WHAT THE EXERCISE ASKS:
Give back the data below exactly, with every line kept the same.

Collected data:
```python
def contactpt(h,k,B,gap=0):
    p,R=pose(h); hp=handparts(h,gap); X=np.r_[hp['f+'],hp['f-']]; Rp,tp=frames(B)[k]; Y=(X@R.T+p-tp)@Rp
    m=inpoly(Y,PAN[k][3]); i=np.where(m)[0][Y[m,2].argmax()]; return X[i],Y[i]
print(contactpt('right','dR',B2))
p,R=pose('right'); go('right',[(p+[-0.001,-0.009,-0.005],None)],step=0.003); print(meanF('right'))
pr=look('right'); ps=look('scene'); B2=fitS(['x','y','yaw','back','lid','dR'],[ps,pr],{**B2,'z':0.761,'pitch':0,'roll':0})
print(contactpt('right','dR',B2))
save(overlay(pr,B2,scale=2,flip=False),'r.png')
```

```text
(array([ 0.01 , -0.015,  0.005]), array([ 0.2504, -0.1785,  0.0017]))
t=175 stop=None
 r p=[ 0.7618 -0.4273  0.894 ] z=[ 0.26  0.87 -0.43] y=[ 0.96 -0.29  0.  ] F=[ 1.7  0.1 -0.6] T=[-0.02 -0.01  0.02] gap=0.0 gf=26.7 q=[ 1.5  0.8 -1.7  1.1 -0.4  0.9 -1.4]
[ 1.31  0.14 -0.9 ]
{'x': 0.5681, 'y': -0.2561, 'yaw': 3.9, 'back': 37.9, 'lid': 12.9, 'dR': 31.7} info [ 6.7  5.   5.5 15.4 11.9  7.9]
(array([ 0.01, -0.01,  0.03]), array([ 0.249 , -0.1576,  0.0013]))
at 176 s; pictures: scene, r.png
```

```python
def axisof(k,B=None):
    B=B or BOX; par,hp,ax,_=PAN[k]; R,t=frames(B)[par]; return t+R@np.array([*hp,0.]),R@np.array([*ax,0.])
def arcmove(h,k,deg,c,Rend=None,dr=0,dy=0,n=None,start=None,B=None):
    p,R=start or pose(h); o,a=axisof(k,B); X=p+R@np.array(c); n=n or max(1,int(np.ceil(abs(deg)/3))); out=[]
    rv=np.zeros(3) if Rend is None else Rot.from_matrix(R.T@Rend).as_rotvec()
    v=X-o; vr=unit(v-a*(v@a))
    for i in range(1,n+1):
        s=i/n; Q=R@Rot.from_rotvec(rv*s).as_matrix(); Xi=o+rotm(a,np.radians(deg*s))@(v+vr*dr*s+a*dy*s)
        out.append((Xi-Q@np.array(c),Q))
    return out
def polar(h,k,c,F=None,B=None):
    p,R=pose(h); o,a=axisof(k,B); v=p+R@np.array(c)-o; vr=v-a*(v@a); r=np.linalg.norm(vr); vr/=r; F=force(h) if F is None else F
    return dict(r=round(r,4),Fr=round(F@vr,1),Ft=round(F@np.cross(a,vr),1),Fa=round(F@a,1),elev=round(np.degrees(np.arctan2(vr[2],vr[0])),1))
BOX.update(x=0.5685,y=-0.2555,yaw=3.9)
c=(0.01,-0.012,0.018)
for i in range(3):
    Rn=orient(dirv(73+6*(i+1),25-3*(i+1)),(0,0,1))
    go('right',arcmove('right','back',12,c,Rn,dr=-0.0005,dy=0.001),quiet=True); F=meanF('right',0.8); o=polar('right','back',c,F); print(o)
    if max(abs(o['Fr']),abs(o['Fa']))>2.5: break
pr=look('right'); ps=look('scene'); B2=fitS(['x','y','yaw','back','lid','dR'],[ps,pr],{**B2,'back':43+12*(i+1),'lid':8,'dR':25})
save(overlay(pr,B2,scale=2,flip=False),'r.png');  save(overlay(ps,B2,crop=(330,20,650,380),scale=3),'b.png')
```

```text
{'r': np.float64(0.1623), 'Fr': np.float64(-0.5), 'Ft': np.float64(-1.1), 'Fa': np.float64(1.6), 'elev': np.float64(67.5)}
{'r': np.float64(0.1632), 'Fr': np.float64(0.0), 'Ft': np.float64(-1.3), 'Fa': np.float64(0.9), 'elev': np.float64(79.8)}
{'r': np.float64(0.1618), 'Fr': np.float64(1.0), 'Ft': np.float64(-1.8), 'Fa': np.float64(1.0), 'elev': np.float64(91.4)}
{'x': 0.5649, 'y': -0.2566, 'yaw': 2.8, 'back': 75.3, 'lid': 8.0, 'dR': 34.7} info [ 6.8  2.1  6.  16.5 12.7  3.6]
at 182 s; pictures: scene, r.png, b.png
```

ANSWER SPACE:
```python
def contactpt(h,k,B,gap=0):
    p,R=pose(h); hp=handparts(h,gap); X=np.r_[hp['f+'],hp['f-']]; Rp,tp=frames(B)[k]; Y=(X@R.T+p-tp)@Rp
    m=inpoly(Y,PAN[k][3]); i=np.where(m)[0][Y[m,2].argmax()]; return X[i],Y[i]
print(contactpt('right','dR',B2))
p,R=pose('right'); go('right',[(p+[-0.001,-0.009,-0.005],None)],step=0.003); print(meanF('right'))
pr=look('right'); ps=look('scene'); B2=fitS(['x','y','yaw','back','lid','dR'],[ps,pr],{**B2,'z':0.761,'pitch':0,'roll':0})
print(contactpt('right','dR',B2))
save(overlay(pr,B2,scale=2,flip=False),'r.png')
```

```text
(array([ 0.01 , -0.015,  0.005]), array([ 0.2504, -0.1785,  0.0017]))
t=175 stop=None
 r p=[ 0.7618 -0.4273  0.894 ] z=[ 0.26  0.87 -0.43] y=[ 0.96 -0.29  0.  ] F=[ 1.7  0.1 -0.6] T=[-0.02 -0.01  0.02] gap=0.0 gf=26.7 q=[ 1.5  0.8 -1.7  1.1 -0.4  0.9 -1.4]
[ 1.31  0.14 -0.9 ]
{'x': 0.5681, 'y': -0.2561, 'yaw': 3.9, 'back': 37.9, 'lid': 12.9, 'dR': 31.7} info [ 6.7  5.   5.5 15.4 11.9  7.9]
(array([ 0.01, -0.01,  0.03]), array([ 0.249 , -0.1576,  0.0013]))
at 176 s; pictures: scene, r.png
```

```python
def axisof(k,B=None):
    B=B or BOX; par,hp,ax,_=PAN[k]; R,t=frames(B)[par]; return t+R@np.array([*hp,0.]),R@np.array([*ax,0.])
def arcmove(h,k,deg,c,Rend=None,dr=0,dy=0,n=None,start=None,B=None):
    p,R=start or pose(h); o,a=axisof(k,B); X=p+R@np.array(c); n=n or max(1,int(np.ceil(abs(deg)/3))); out=[]
    rv=np.zeros(3) if Rend is None else Rot.from_matrix(R.T@Rend).as_rotvec()
    v=X-o; vr=unit(v-a*(v@a))
    for i in range(1,n+1):
        s=i/n; Q=R@Rot.from_rotvec(rv*s).as_matrix(); Xi=o+rotm(a,np.radians(deg*s))@(v+vr*dr*s+a*dy*s)
        out.append((Xi-Q@np.array(c),Q))
    return out
def polar(h,k,c,F=None,B=None):
    p,R=pose(h); o,a=axisof(k,B); v=p+R@np.array(c)-o; vr=v-a*(v@a); r=np.linalg.norm(vr); vr/=r; F=force(h) if F is None else F
    return dict(r=round(r,4),Fr=round(F@vr,1),Ft=round(F@np.cross(a,vr),1),Fa=round(F@a,1),elev=round(np.degrees(np.arctan2(vr[2],vr[0])),1))
BOX.update(x=0.5685,y=-0.2555,yaw=3.9)
c=(0.01,-0.012,0.018)
for i in range(3):
    Rn=orient(dirv(73+6*(i+1),25-3*(i+1)),(0,0,1))
    go('right',arcmove('right','back',12,c,Rn,dr=-0.0005,dy=0.001),quiet=True); F=meanF('right',0.8); o=polar('right','back',c,F); print(o)
    if max(abs(o['Fr']),abs(o['Fa']))>2.5: break
pr=look('right'); ps=look('scene'); B2=fitS(['x','y','yaw','back','lid','dR'],[ps,pr],{**B2,'back':43+12*(i+1),'lid':8,'dR':25})
save(overlay(pr,B2,scale=2,flip=False),'r.png');  save(overlay(ps,B2,crop=(330,20,650,380),scale=3),'b.png')
```

```text
{'r': np.float64(0.1623), 'Fr': np.float64(-0.5), 'Ft': np.float64(-1.1), 'Fa': np.float64(1.6), 'elev': np.float64(67.5)}
{'r': np.float64(0.1632), 'Fr': np.float64(0.0), 'Ft': np.float64(-1.3), 'Fa': np.float64(0.9), 'elev': np.float64(79.8)}
{'r': np.float64(0.1618), 'Fr': np.float64(1.0), 'Ft': np.float64(-1.8), 'Fa': np.float64(1.0), 'elev': np.float64(91.4)}
{'x': 0.5649, 'y': -0.2566, 'yaw': 2.8, 'back': 75.3, 'lid': 8.0, 'dR': 34.7} info [ 6.8  2.1  6.  16.5 12.7  3.6]
at 182 s; pictures: scene, r.png, b.png
```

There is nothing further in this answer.